Eliza was apparently in a depression, she had poems locked away in a small box, razors were stored in there as well, and a suicide note she wrote last year, but decided not to, or it was a failed attempt, and she was trying life again, but decided she couldn’t. We found the key to this box in her shoe, the one she was wearing when the neighbor’s cat found Eliza on the fence in the back yard. Apparently Eliza jumped out of her window on the second floor, but she jumped too far out and landed on the fence. The neighbor’s cat brought in one of the gloves Eliza was wearing, but it fell off of her hand.

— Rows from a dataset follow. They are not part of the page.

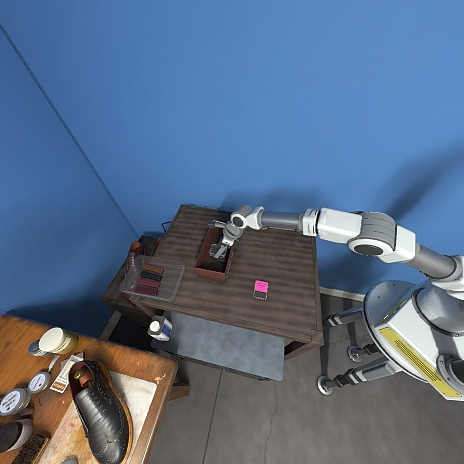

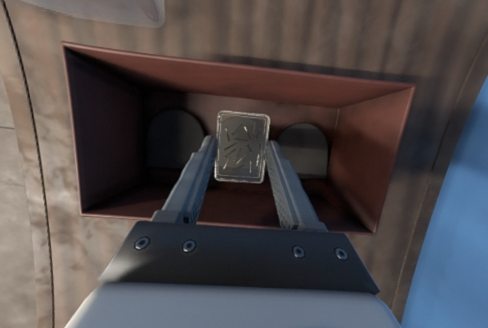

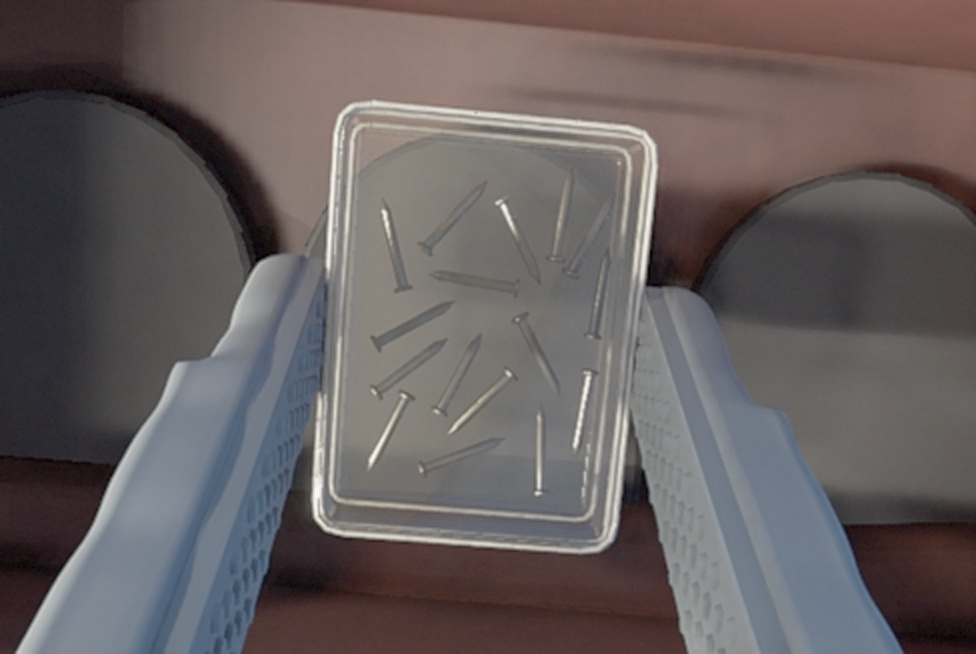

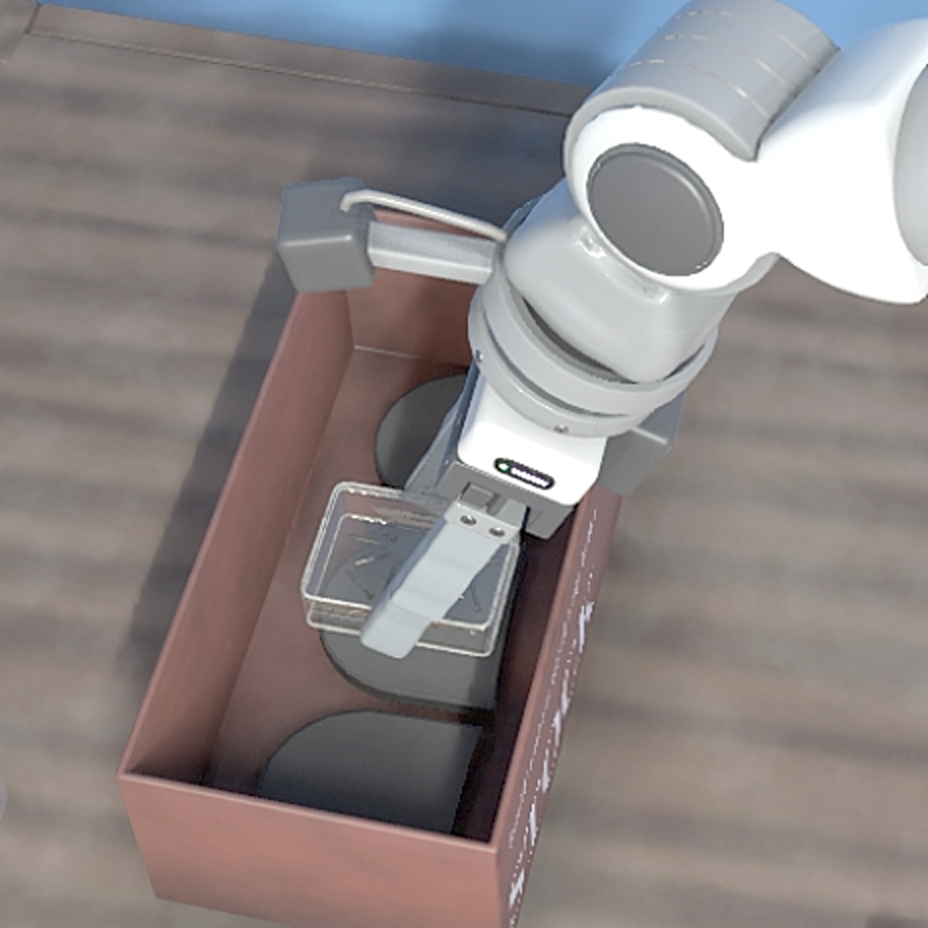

“I didn’t really see her around, but whenever I tried talking to her, it’s like she wasn’t there! She ignored me, her eyes were- what’s that word, like they didn’t look like they were looking at anything…”

“Glazed.” the reporter suggested.

“Yeah, that’s it. They were glazed over, and I couldn’t break into her mind, it’s like she was done living, way before she killed herself,” her 13-year-old brother-in-law from her dad’s second marriage tells Joanne, the reporter for Channel 1 News.

Well, there you have it, another day, another suicide. Let’s start getting used to it, people.


If she were alive right now, I bet she’d love that.